Proclamation of Ukrainian statehood, 1941
Proclamation of Ukrainian statehood, 1941 (Akt 30-oho chervnia). In the wake of Germany's attack on the Union of Soviet Socialist Republics on 22 June 1941, several members of the Bandera faction of the recently split Organization of Ukrainian Nationalists (OUN[B]) set out to proclaim a Ukrainian state in Lviv. They put into motion a bold plan to force the German government to commit itself to an independent Ukraine. It was their hope the Germans would take what they perceived to be a rational course of action and ally themselves with the ‘enslaved’ nations of the USSR; alternately, a proclamation of statehood could provide a rallying point for national resistance in the event that Germany should turn against the interests of the Ukrainian people. Their actions have been assessed as brilliant or reckless (even foolish) by supporters of Ukrainian aspirations for independence. The Soviet authorities (especially after regaining control of Western Ukraine) painted them in the blackest terms as the perfidious undertakings of evil collaborators riding on the coattails of the Nazis.
Stepan Bandera's lieutenant, Yarosalv Stetsko, entered Lviv on the same day as the Germans, 30 June 1941, and began the task of state-building. A group of 50 to 200 Lviv residents (estimates vary) came to a hastily arranged evening meeting to hear what the OUN ‘émigrés’ from Cracow had to report, only to witness Stetsko declare: ‘By the will of the Ukrainian people the OUN, under the direction of Stepan Bandera, proclaims the creation of a Ukrainian state.’ What is believed to be the original of several versions of the proclamation went on to say that this Western Ukrainian government would submit to a national government yet to be created (in Kyiv), and that it would co-operate with Germany in its struggle against Moscow's occupation of Ukraine.

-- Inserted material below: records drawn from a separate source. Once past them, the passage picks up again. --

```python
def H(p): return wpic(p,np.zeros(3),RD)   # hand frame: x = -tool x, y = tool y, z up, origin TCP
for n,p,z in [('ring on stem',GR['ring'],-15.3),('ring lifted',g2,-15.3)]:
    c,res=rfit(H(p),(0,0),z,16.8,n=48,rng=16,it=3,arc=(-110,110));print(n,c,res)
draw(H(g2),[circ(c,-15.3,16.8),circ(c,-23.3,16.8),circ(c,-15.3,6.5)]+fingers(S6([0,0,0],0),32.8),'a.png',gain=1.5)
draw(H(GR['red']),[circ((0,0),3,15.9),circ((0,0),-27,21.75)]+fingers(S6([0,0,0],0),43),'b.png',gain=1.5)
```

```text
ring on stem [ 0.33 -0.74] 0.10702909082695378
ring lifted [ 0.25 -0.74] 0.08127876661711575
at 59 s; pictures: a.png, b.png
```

The OUN(B) ‘Akt 30-oho chervnia’ (Act of 30 June), as the proclamation has come to be known, was followed by a decree by Stepan Bandera appointing Yaroslav Stetsko as head of state. In that way the OUN(B) executed its plan as a rapid series of what it hoped would become faits accomplis that took both the Germans and the Ukrainians by surprise. That course of action, in fact, was based on a practical consideration, for if the Gestapo had been warned of the possibility, it likely would have stopped the entire affair.

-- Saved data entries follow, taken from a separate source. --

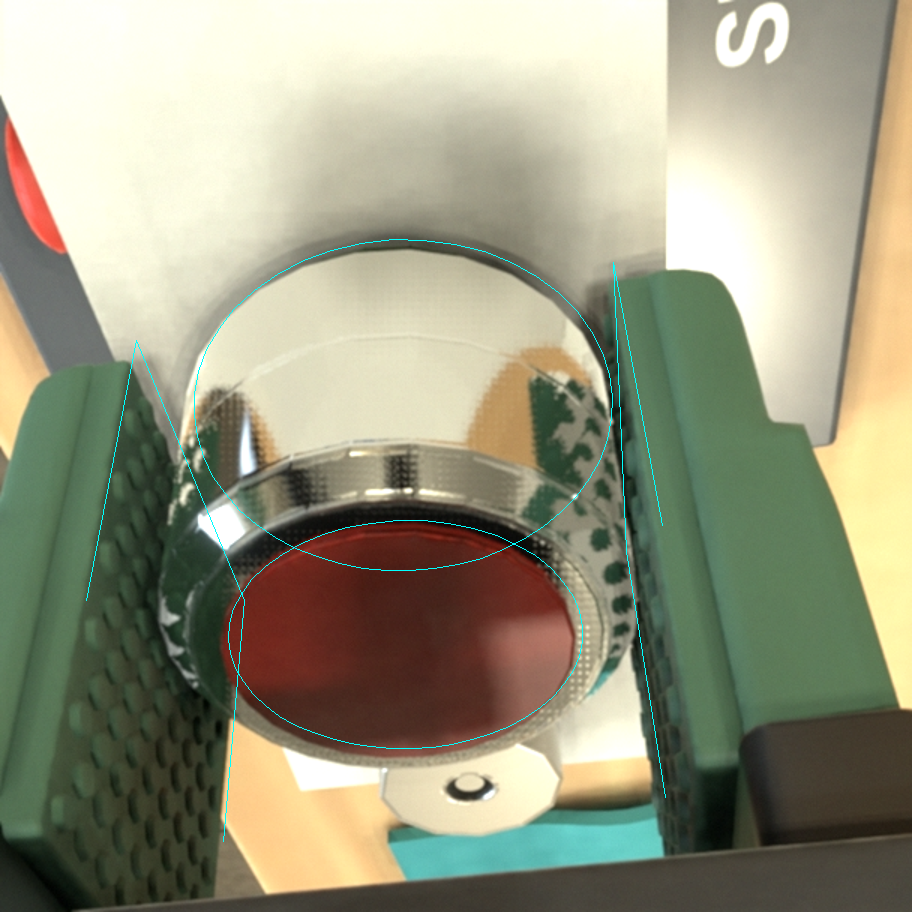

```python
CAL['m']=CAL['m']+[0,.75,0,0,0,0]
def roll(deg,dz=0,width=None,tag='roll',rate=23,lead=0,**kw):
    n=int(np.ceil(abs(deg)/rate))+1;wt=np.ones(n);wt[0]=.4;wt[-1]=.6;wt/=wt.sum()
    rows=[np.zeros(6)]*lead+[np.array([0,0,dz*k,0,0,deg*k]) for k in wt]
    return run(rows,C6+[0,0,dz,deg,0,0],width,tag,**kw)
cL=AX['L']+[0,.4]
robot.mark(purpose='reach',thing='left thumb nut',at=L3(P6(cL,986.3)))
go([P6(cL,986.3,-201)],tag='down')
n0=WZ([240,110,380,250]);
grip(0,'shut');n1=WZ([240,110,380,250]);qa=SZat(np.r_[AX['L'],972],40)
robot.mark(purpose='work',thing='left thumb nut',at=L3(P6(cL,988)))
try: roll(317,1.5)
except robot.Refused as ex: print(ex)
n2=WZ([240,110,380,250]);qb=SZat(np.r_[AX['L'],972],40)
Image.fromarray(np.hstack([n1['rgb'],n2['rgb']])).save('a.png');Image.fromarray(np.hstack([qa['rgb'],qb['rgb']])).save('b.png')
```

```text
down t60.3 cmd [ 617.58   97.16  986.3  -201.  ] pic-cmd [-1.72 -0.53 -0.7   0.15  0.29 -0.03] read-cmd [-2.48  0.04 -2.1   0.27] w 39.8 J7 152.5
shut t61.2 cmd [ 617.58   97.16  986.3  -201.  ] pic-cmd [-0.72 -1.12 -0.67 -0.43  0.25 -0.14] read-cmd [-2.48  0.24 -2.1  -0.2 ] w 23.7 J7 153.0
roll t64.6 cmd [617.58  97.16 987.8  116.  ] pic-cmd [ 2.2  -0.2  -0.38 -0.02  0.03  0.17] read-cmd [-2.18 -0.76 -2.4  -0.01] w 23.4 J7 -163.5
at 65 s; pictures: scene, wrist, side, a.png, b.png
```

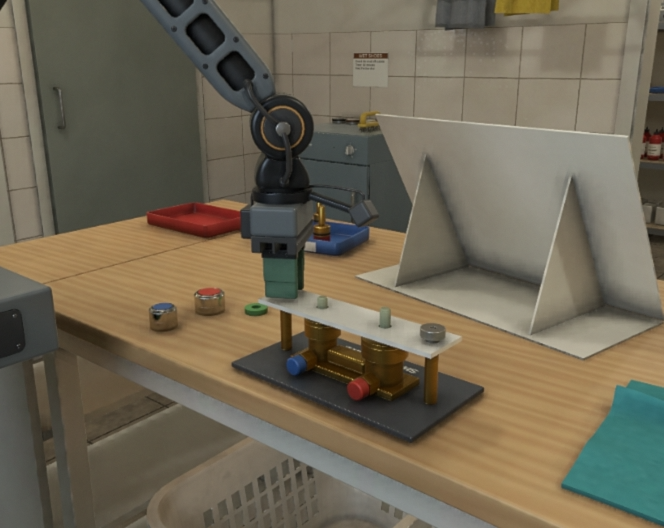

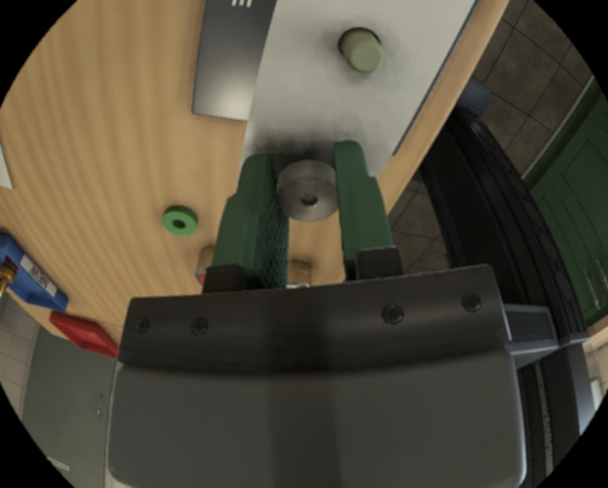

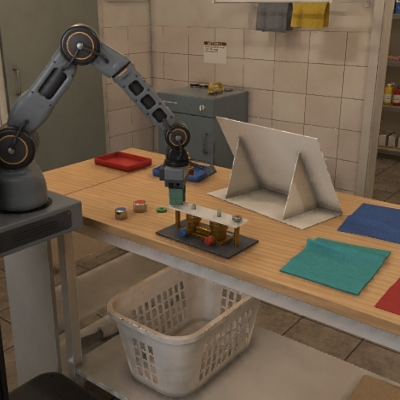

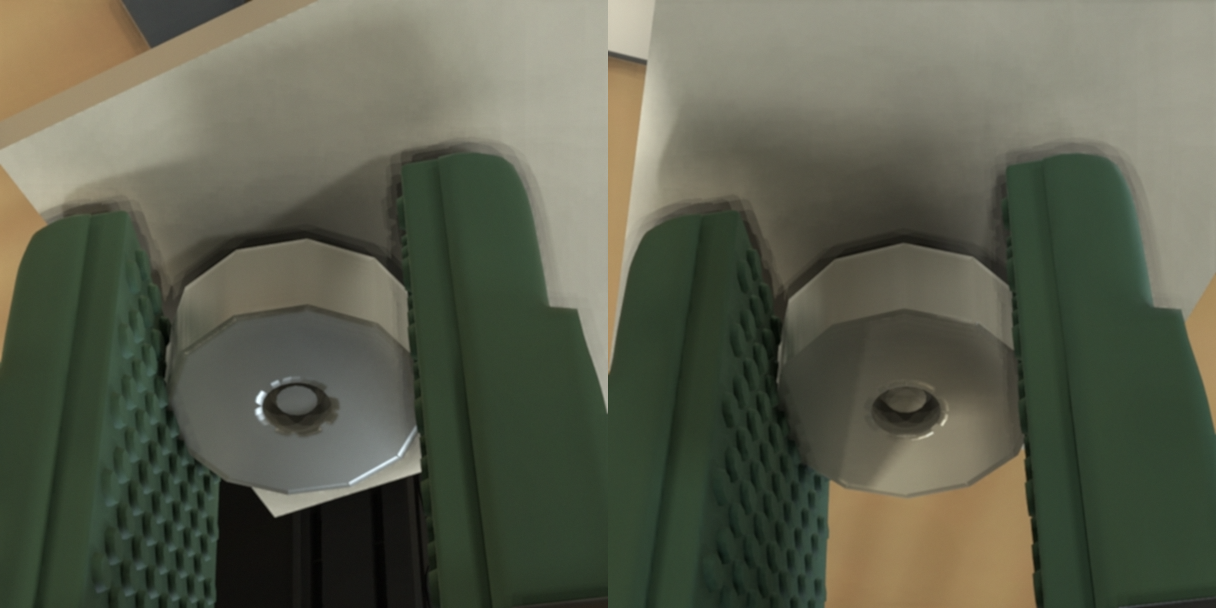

The OUN(B)'s coup was in harnessing a significant, albeit short-lived, legitimacy for its ‘Akt.’ Yarosalv Stetsko could intimate that the foundation for his government had already been laid in Cracow on 22 June 1941 through the OUN(B)'s efforts at consolidating the émigré community in a Ukrainian National Committee (Cracow). The split in the Organization of Ukrainian Nationalists' ranks did not immediately undermine Stetsko's position, since the Soviet occupation of Galicia had kept Lviv residents largely ignorant of that development. (Ironically, it was the ‘Akt’ itself which attracted attention to the matter by highlighting that there was an OUN under Stepan Bandera; Lviv residents knew only of an OUN under Andrii Melnyk, ie, OUN(M). More important, the evidence suggesting a German-OUN(B) agreement (where there was none) was overwhelming. The OUN(B)'s confident and unprecedented public appearances, the fact that its volunteer unit Nachtigall, dressed in German uniforms, was leading the German army into Lviv, the greetings of a German officer at the proclamation itself, and the OUN's peaceable control of Lviv radio for some three days after the German arrival all contributed to the impression that there was such an agreement. Doubts even among the skeptics dissipated when Stetsko and Nachtigall's chaplain, Ivan Hrynokh, had an audience at the residence of Metropolitan Andrei Sheptytsky and procured his blessing as well as his immense authority for the OUN(B)'s imminent ‘Akt.’ Hrynokh spoke at the proclamation on behalf of the Ukrainian soldiers in Nachtigall and read over Lviv radio Sheptytsky's pastoral letter, which exhorted the nation to support Stetsko's government. The inaction of the German army in establishing a civil administration, and the fact that spontaneously formed Ukrainian administrations were at first tolerated, strengthened the illusion of German approval. Various Ukrainian bodies pledged their allegiance to Stetsko's government, and the proclamation was joyously repeated at mass gatherings all over Western Ukraine.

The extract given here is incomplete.